Historically, the rise of modernism, with abstract painting as its paradigm, presented a conundrum for non-Western artists: either they continued to work in their own traditions, in which case they were ignored as not modern, or they learned to paint abstractly, in which case they were condemned as derivative.

The montage esthetic of postmodernism, with installation as its paradigm, seems to solve this problem, by allowing global artists to incorporate local themes and images into their work.  However, it still shunts aside contemporary art made within more traditional formats.  The Metropolitan’s 2013 exhibition Ink Art included mostly artists working in postmodern formats, and was very popular; in contrast, the BMFA’s 2010 exhibition Fresh Ink: Ten Takes on Chinese Tradition concentrated on traditional media but attracted little attention.

The tension between these approaches is not limited to the West.  Okwui Enwezor’s 1997 Johannesburg Biennale, Trade Routes, was widely admired in the West, but was criticized by South African critics as insufficiently inclusive of work reflecting local traditions. (Sabine Marschall, “The Impact of the Two Johannesburg Biennials,” in The Biennial Reader, 2010, p. 459).
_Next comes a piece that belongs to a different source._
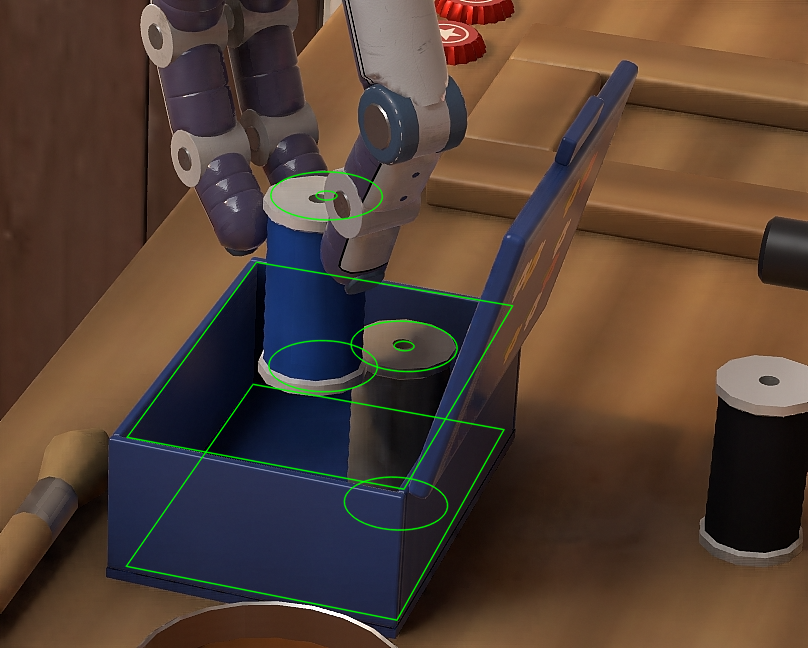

This presents us with a question that is both practical and philosophical: when we study or exhibit “global” art, should the emphasis be on global postmodernism or other forms of global art?

We also need to ask what counts as the relevant context for the study of art from “non-Western” regions.  It obviously needs to be understood within the particular contexts of local histories and cultures.  But do we also need to place it within the contexts of global history and the global economy?

It seems striking that the epoch of modernist art, 1870-1970, coincides with the period of classical imperialism as defined by Hobson (1903) and Lenin (1917), during which the industrialized nations of the West dominated other regions, limiting them to the roles of exporters of raw materials and consumers of imported manufactured goods.  This economic polarization between “advanced” and “backward” nations supported the belief that Western modernism was the sole form of “advanced” art.

Since 1970, much manufacturing has moved to the former Third World, with important effects on both West and non-West.  In the West, as Fredric Jameson has argued, the evolution of a postindustrial economy has fostered the emergence of a new postmodernist esthetic.  Elsewhere, the regions experiencing industrialization have also seen the emergence of new art movements and new art markets.   Meanwhile, there has emerged a tradition of “biennials of resistance” (eg. Havana 1993) opposed to the “hegemony” of modernism on the grounds that it is an expression of “neo-liberal” capitalism.

It seems likely, then that we also need to interpret the “global” art of the modern and postmodern eras as a series of responses to the structures and tensions of the global economy.